Exemple d’une démarche d’ABS envisagée dans ce cadre
1/ Quels sont les besoins potentiels du territoire ?
- 1er diagnostic sociodémographique montrant que le territoire est particulièrement marqué par le phénomène de vieillissement de la population.
2/ Sur quoi je veux travailler en priorité ?
- Choix de travailler l’année suivante sur une étude spécifique personnes âgées.
3 / Comment approfondir mon diagnostic ? Qu’est-ce qui existe déjà en termes de réponses, quel est l’état de l’offre locale pour ce public ou cette thématique ?
- Etablir un maping de l’offre sociale existante et mobiliser les partenaires repérés (services du CCAS/CIAS, de la commune ou de l’intercommunalité, gestionnaires équipements ou services, partenaires institutionnels, etc.)

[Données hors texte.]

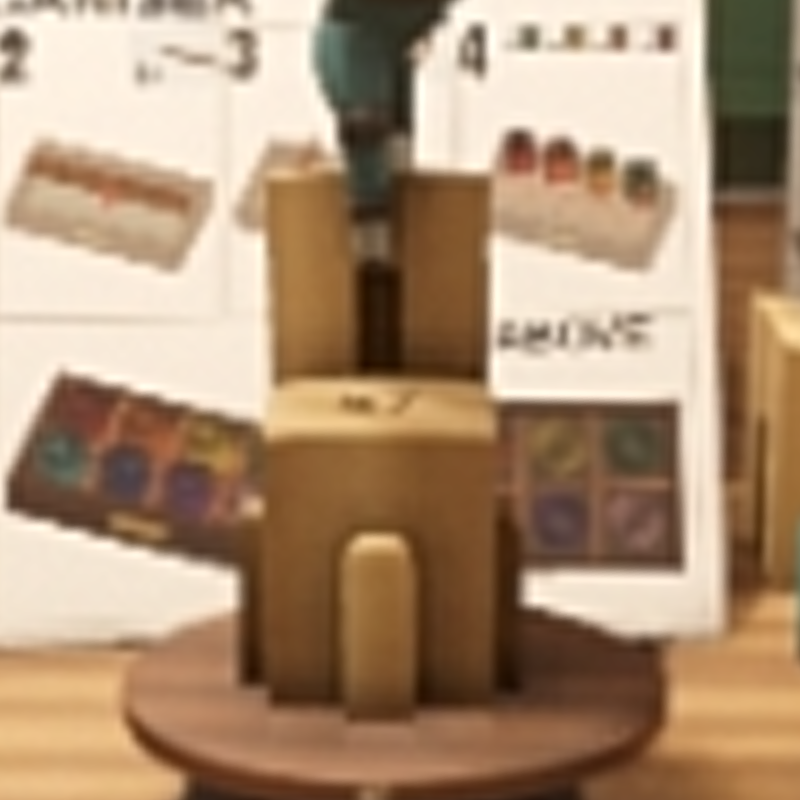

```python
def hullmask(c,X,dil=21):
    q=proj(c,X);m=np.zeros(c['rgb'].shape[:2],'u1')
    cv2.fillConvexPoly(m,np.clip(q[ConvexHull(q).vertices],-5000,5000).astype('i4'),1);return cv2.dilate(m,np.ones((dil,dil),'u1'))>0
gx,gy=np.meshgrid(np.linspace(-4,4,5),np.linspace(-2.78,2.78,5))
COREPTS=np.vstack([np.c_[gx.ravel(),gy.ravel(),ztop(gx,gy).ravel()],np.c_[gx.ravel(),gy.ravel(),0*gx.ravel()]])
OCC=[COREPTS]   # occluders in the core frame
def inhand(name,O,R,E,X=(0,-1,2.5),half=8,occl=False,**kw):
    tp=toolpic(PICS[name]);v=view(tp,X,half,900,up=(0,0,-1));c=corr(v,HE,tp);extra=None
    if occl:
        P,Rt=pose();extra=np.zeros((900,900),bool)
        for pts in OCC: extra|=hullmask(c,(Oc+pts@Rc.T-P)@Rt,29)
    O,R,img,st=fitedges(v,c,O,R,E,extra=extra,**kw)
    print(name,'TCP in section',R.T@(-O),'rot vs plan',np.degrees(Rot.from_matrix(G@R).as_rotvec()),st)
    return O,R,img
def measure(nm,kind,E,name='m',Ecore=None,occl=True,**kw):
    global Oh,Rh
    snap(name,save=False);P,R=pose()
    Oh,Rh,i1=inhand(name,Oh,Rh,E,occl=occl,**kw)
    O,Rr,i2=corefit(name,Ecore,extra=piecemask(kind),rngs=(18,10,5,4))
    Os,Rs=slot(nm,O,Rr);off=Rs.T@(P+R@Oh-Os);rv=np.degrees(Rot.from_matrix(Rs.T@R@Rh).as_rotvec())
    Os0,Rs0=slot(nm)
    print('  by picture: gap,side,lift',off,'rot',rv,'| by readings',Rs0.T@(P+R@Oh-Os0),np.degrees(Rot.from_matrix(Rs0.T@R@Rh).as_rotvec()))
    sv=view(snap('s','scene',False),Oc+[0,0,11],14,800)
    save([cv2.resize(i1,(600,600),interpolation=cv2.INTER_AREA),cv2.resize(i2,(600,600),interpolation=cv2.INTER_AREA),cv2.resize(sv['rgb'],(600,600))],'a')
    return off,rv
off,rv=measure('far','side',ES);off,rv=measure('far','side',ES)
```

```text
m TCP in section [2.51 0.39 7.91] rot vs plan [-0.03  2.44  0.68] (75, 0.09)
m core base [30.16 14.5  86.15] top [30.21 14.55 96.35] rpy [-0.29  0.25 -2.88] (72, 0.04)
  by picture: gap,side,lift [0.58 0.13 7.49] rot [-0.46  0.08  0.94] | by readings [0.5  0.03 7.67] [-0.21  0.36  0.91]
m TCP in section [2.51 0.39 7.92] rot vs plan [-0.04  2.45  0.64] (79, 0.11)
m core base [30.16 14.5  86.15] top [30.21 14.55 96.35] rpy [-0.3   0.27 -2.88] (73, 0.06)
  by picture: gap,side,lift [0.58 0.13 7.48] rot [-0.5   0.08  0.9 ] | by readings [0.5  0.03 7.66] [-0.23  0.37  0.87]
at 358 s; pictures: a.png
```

- Mobiliser ces acteurs et approfondir avec eux le diagnostic : données complémentaires CARSAT, CPAM, services sociaux du CD, données de gestion sur les services PA du CCAS (aides facultatives, équipements, services, etc.), données des autres gestionnaires,
- Partage des données, croisement des analyses
- Préconisations : Que faut-il améliorer ? sur quoi faut-il mieux communiquer (dispositifs peu connus) ? que faut-il éventuellement mettre en place ?
4 / Comment peut se positionner le CCAS dans ce cadre (de la mise en place de nouvelles actions, à l’évolution de ses dispositifs, mais aussi simplement par une communication sur des dispositifs portés par d’autres acteurs…)
- Réflexion avec les partenaires, établissement d’une feuille de route validée par le CA du CCAS/CIAS (éventuellement lien avec le Conseil municipal ou communautaire)
Ainsi l’ABS retrouvait toute sa place d’outil de conception des politiques publiques et d’optimisation des dépenses (éviter les doublons, optimiser les dispositifs existants, n’intervenir qu’en cas de carence réelle sur le territoire pour répondre à un besoin, élaboration d’une offre sociale à partir d’un diagnostic partagé sur les besoins…).
Aujourd’hui, le risque est de réduire la démarche à une simple approche statistique car l’analyse partagée ne peut se déployer pleinement que via les analyses thématiques qui deviennent optionnelles. C’est justement cette stricte entrée quantitative qui décourageait un nombre trop important de communes de mener la démarche et qui en limitait parfois l’impact. Sous couvert de limiter les dépenses des collectivités, le nouveau décret au contraire présente le danger de renforcer les écueils d’une navigation à vue.